La vie va et la vie vient. Jour de violence et jour de paix. Jour de doute, jour de peur et jour de joie.
La vie va et la vie vient. La vie continue.
C’est ainsi que je suis affecté, ce matin, à la garde de ma jeune voisine Anaïs. Maman va chez le docteur, ma chérie, lui dit sa mère pour la consoler. Je reviens juste après. Qu’elle se rassure. Anaïs n’est nullement chagrinée.
Dès le manteau accroché à la patère et les chaussons chaussés, elle se précipite dans mon bureau pour vérifier que je n’en ai pas modifié le désordre coutumier. Contrôle dans la cuisine que la boite de ses gâteaux préférés est bien approvisionnée. Et entreprend avec une belle énergie de vider la corbeille d’osier où sont rangés ses jouets habituels.
Lorsqu’ils sont tous soigneusement éparpillés aux quatre coins, elle change d’avis et décide de caresser César qui somnole dans mon fauteuil.
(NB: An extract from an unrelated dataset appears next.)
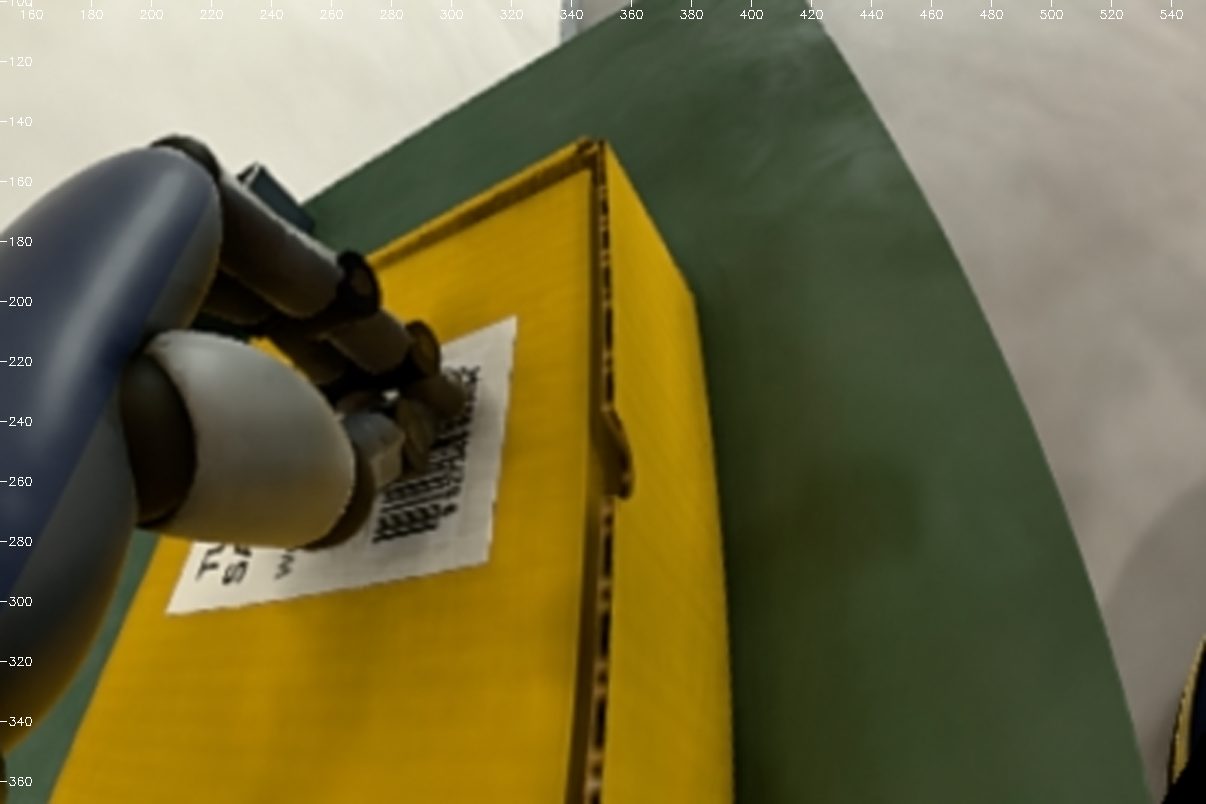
C’est doux ! Le mâtin ouvre un œil, s’étire longuement en ronronnant et lèche d’un rapide coup de langue la main de son admiratrice. C’est raboteux ! S’exclame-t-elle, fière de se souvenir encore du mot appris lors de notre dernière rencontre.
Vexé, César pressent alors que sa sieste matutinale va être définitivement gâchée et décide d’abandonner la place. C’est le regard mélancolique que la perturbatrice le voit s’éloigner de son pas impérial vers sa chaise attitrée avancée devant la cheminée. C’est quelle histoire, aujourd’hui ? S’inquiète-t-elle aussitôt en s’installant, à son tour, dans mon fauteuil. Et de me lancer dans l’explication illustrée du mot "doux" qu’elle vient d’utiliser pour qualifier la toison du matou.
Ainsi, le savon du bain rend la peau douce et la pommade contre les bobos aussi, et le champoing également, et la mousse blanche sur les joues de Papa avant la séance de rasage. Mais toi, Papet, ta barbe, ce n’est pas doux. On dit alors que c’est rêche. C’est un vilain mot, décrète-t-elle en le répétant avec gourmandise en roulant le "r" comme un vieux paysan du plateau de Millevaches.
En réalité, selon les travaux éminemment scientifiques d’un groupe de chercheurs londoniens, la douceur d’une peau dépendrait plus des liens affectifs liant le caressé et le caressant que de toutes les lotions miraculeuses du monde.
La peau d’un bébé est d’autant plus douce que vous en êtes le parent. La peau d’une femme est d’autant plus douce que vous l’aimez. Et plus vous l’aimez, plus sa peau vous paraît douce et plus vous prenez plaisir à la caresser. Et plus vous la caressez, plus elle y trouve elle-même plaisir et plus votre main lui paraît douce.
En fait, mettant à profit les millions d’années mis à sa disposition avant l’arrivée en fanfare du fameux homme de Toumaï, la nature a, dans un premier temps, inventé les ocytocine, dopamine et autres lulibérine pour inciter l’homme et la femme à batifoler. Puis, dans le but de renforcer leurs liens familiaux, elle a ajouté cette belle illusion de la douceur exceptionnelle de la peau, préservant ainsi la vie de l’enfant jusqu’à qu’il atteigne lui-même l’âge d’imiter ses parents. Et l’affaire est si bien organisée que si vous estimez, à tort ou à raison, que votre peau est râpeuse, il ne faut pas désespérer puisque, a contrario, ce n’est, là aussi, qu’une illusion.
Et les chemins du futur étant imprévisibles, tout espoir de voir cette triste situation s’inverser ne vous est donc pas totalement interdit. Ce qui laisse encore bien des choses à penser à propos de l’avenir.